- Music
- 12 Mar 12
Django Django’s reputation for balls-out quirkiness precedes them. So it comes as a mild surprise to see four young men with sensible hair-cuts straightforwardly mooch on stage and tune their guitars. Admittedly, their matching patterned shirts err towards wacky, but, still, for an outfit whose press-kit gushes about zany live shows and random displays of wanton bonker-dom, they aren’t quite what you expected.
Speaking to the media the group have professed astonishment at being constantly compared to the Beta Band, much mourned masters of alt. jangle craziness. They protest too much, you suspect. On their debut album, Django Django – three Scots and a Derry native – take the Beta Band’s patented oddball formula and subject it to a 21st century reboot (it comes as no surprise that drummer David Maclean is the brother of the Beta Band’s keyboardist). None of this is a criticism, just a statement of the obvious, and you wonder why Django Django are so affronted by the comparison.

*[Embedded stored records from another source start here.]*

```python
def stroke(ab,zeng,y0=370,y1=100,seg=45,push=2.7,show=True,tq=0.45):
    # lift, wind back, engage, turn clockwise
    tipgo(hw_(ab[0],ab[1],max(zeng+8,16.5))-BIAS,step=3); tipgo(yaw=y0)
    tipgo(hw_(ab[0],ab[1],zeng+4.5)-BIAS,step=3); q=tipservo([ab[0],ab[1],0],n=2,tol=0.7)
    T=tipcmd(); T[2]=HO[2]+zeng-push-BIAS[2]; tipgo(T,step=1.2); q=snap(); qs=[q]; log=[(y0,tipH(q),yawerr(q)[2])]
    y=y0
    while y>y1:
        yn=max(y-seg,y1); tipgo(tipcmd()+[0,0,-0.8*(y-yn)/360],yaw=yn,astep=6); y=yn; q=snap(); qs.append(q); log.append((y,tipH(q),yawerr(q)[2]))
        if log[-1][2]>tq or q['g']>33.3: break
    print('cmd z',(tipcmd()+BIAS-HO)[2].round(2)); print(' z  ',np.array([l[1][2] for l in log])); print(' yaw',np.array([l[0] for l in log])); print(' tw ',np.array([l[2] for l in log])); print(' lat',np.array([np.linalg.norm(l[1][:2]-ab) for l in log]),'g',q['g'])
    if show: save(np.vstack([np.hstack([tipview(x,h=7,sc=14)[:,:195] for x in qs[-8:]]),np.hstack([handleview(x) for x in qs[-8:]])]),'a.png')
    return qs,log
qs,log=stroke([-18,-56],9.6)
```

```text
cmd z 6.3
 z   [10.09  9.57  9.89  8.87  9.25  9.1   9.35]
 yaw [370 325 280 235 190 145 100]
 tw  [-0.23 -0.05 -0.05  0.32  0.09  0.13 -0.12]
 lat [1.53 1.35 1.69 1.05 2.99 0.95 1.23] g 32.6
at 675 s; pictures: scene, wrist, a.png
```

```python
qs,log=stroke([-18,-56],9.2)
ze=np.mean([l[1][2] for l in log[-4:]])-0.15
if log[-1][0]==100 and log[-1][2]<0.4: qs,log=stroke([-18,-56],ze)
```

Singer Vincent Neff – a former Foyleside choirboy – is the charismatic one. With his parted quiff and jerky movements, he reminds you of a nerd-chic Alex Kapranos as he leads the line-up through the twitchily tempestuous ‘Love’s Dart’, a nougatty conspiracy of carefree beach-pop and cranium-crushing psychedelia. On their best songs Django Django combine the avant-grade and a charming playfulness – ‘Life’s A Beach’ is built around a Dick Dale surf riff, atop which the group pile art-rock embellishments; there’s a gospel sweep to ‘Waveforms’ while the epic ‘Storm’ suggests a krautrock Blur.